А потом во всеуслышанье говорит придворным дамам, потирая свои маленькие ручки: «Ах, я сегодня так поздно встала, мой муж навестил меня»[143].
Но никого уже не обманут эти жалкие уловки женщины, цепляющейся, как утопающий за соломинку, за последние искорки чувства к ней императора. У него уже иные планы на уме. Скоро он женится второй раз на австрийской Марии Луизе, холодной и эгоистичной ограниченной принцессе, которая после каждого поцелуя императора в щечку будет тщательно это место вытирать носовым платком. Только на сей раз император умнее. Он свои «маленькие домики для любовных утех» будет очень маскировать, и о них Мария Луиза никогда даже не догадается. Лаура де Абрантес в своих воспоминаниях рассказывает о том, как ее подругу, красавицу Рекамер, счастливую мать и супругу, сватал министр Наполеона Фуке, чтобы она стала, о нет, не любовницей императора, а всего лишь приятельницей. «Любовниц много, а вот хороших, интеллигентных приятельниц у императора мало», — резюмировал Фуке. А потом пришла к ней сестра Наполеона Полина и без обиняков спросила, любит ли та театры, а услышав утвердительный ответ, дала ей письмо странного содержания: «Дирекция Французской Комедии предупреждена, что ее высочество княжна Полина Бонапарт дает свою ложу мадам Рекамер. И когда она будет находиться в этой ложе, она может пребывать там с лицами по своему выбору, и никто другой не имеет права в это время входить в эту ложу, пока этого не захочет сама мадам Рекамер. Секретарь княжны Полины Бонапарт»[144].
Ну мадам Рекамер, неотразимая красавица, возбудившая чувство Наполеона Бонапарта, решила сначала «захотеть» увидеть эту самую ложу. И что она увидела? Маленький коридорчик, как бы две маленькие комнатки-ложи. Одна на первом этаже, вторая на втором. Винтовая лестница, соединяющая эти ложи, плотно закрываемые от постороннего взгляда и от сцены. Диванчики, мягкие и удобные, легко раздвигаемые и образующие ложа. Вверху ложа императора, внизу его сестры. Любая дамочка могла пребывать в ложе Полины, когда сверху инкогнито сходил вниз император для любовных утех. Особенно много времени для этого не требовалось. Император и не любил слишком много тратить времени на любовные услады. Он — солдат, и тут по-солдатски все быстро и просто. Он даже один раз отказался от девственницы, придя в ужас от мысли, сколько времени, силы и энергии надо на нее потратить, чтобы дефлорировать.

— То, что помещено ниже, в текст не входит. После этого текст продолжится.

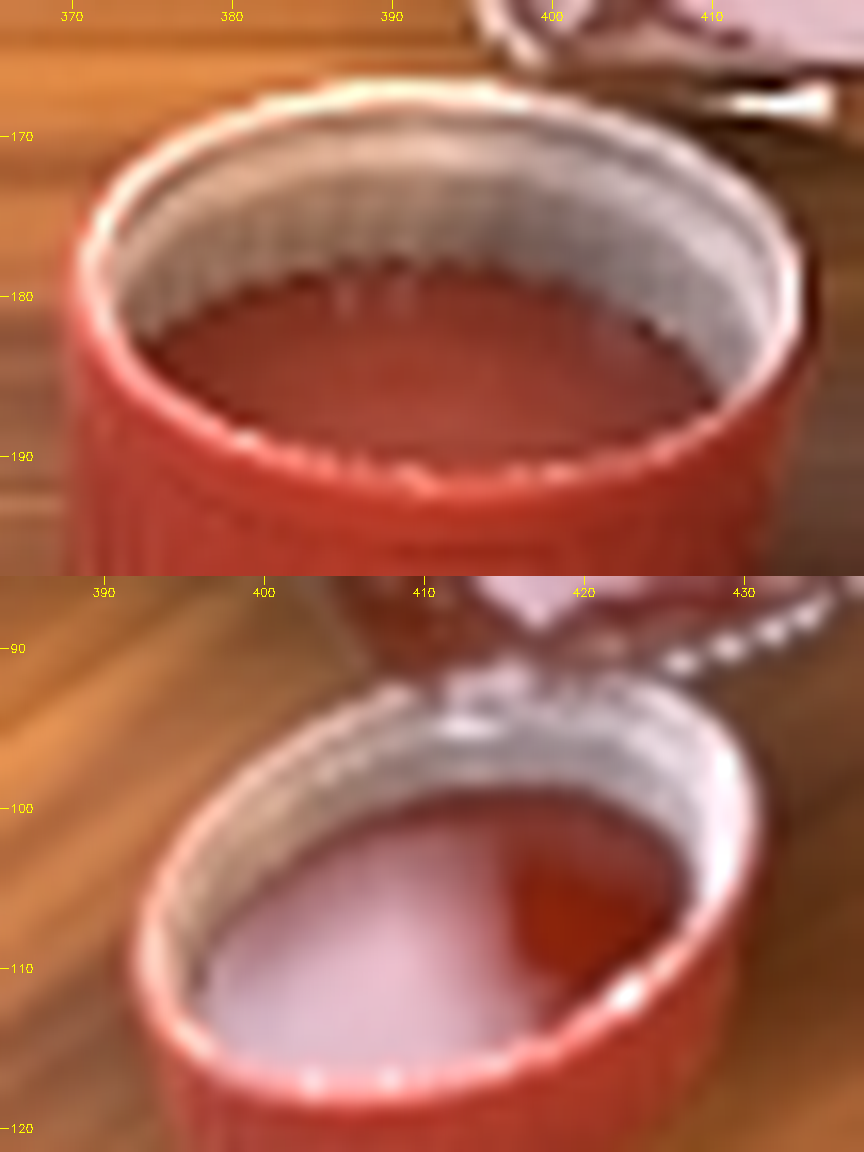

Мадам Рекамер от предлагаемой ложи отказалась, а сколько женщин не отказалось? На всю жизнь запомнив эту тайную короткую и ни к чему не обязывающую интимную встречу с императором, которому уже не надо было тратиться на дорогостоящие «маленькие домики для удовольствий». Конечно, не Наполеон Бонапарт этот обычай выдумал, чтобы театральные ложи в ложа превращать. Так было принято в Италии и во Франции. Театр стал удобным «домиком для удовольствий». В Италии даже несколько более свободно, чем во Франции. Там во время антрактов зрители ужинали, а иногда и наскоро любовью занимались, и для этой цели позади ложи были оборудованы маленькие комнатки. Такие ложи имели все богатые проститутки. А то веди клиента к себе домой, еще чего! Ублажай его там почти за те же денежки всю ночь! А здесь все по-походному. В пятнадцать минут антракта любовью насыщались, да еще успевали за это время кофе выпить и бутербродик скушать. Не церемонились, словом, особой нравственностью по отношению к храму культуры. Ну и актеры тоже со зрителями не церемонились. Актер в любое время мог прервать душещипательный монолог и приказать подать себе кофе. Он устал. И тогда зрители покорно ждали, когда актер кончит трапезу и примется за роль.
Эдакое братское отношение между публикой и актерами. Гете описывает в своих заметках, как его огромно удивила следующая сцена в Венецианском театре: тиран-отец дает сыну шпагу или там меч, не знаем, не уточняли, но только приказывает ему убить свою жену. А публика, преисполненная к ней жалости, кричит, чтобы он этого не делал. И актер покорно вкладывает меч в ножны.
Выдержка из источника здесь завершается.